What I don't know is what kind of transfusion this was. Various kinds were tried for this disease over at least a decade, with limited success, but the most effective ones weren't developed until 1944 and 1945, even 1946. They were various methods of "exchange transfusions," in which nearly all the baby's blood is removed while new blood is dripped in. Standard transfusions had limited success; exchange transfusions were much more effective, and saved hundreds of thousands of lives before a preventive vaccine was developed in the mid 1960s.
Few people now even know of the existence of this disease. But it was once a very, very serious matter. It led to suggestions that Rh incompatible couples should not be permitted to have children. Various states introduced legislation that came close to this eugenics approach.
The research to find a vaccine led to many other innovations. Before this, there was no fetal medicine or fetal research. It was considered too invasive. The amniocentesis that's become standard for pregnant women today was developed as a direct result of Rh Disease research.
But it's especially striking to me that so much happened regarding this condition around the year of my birth. The Rh Factor itself had been discovered only in 1940. Blood Banks in general wouldn't be routinely testing for it until 1950. It is just barely possible that some form of exchange transfusion was being done by the end of June 1946 at the western Pennsylvania hospital where I was born. I hope to find out whether that's what I received. It could be that my case was mild enough to respond to a standard transfusion.

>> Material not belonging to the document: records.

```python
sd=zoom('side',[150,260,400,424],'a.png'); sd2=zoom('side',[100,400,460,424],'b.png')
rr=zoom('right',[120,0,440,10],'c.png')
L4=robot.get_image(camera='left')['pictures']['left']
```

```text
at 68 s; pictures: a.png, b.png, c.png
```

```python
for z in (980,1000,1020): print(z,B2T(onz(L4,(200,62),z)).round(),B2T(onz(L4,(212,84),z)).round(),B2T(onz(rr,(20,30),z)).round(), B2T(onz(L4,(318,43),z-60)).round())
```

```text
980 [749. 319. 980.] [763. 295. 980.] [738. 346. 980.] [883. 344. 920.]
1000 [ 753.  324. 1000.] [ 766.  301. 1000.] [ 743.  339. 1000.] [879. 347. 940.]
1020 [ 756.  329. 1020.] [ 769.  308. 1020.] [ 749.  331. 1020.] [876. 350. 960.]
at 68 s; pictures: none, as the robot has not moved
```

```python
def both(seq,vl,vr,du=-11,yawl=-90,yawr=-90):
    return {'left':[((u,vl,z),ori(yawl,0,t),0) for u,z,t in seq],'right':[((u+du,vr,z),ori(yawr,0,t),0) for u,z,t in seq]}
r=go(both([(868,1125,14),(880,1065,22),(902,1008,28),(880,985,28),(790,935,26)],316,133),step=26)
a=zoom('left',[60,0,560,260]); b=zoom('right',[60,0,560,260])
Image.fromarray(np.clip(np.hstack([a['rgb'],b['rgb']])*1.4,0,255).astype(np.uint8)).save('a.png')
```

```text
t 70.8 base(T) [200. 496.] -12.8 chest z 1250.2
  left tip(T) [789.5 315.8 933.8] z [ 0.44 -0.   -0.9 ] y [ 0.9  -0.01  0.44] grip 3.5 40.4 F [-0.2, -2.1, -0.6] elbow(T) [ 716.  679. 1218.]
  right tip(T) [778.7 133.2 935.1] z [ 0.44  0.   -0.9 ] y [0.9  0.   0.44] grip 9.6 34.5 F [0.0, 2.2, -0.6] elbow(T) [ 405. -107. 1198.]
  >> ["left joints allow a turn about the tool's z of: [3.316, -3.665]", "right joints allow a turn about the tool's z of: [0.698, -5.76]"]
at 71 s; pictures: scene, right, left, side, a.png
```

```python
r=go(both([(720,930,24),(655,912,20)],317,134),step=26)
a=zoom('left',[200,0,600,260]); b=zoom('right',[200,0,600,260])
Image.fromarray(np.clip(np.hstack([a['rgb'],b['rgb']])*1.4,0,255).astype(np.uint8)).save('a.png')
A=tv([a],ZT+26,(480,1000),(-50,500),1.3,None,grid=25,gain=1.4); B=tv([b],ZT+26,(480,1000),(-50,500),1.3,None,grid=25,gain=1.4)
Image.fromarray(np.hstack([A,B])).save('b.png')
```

It's very rare for a first-born to have this, unless the mother had a transfusion with Rh positive blood earlier in her life. But it wasn't unknown, and the theory was that an even more rare trait of the father's blood was responsible, but these cases usually were comparatively mild. So I might not have been in such mortal danger.
I've pieced together enough to be pretty sure that I was transfused with Rh negative blood. It was probably done over three days. The only effect of the disease that's shown up so far is probably my one deaf ear. I don't know if this exactly qualifies as borrowed time. But it does seem that from the beginning my life was very much embedded in its time and place.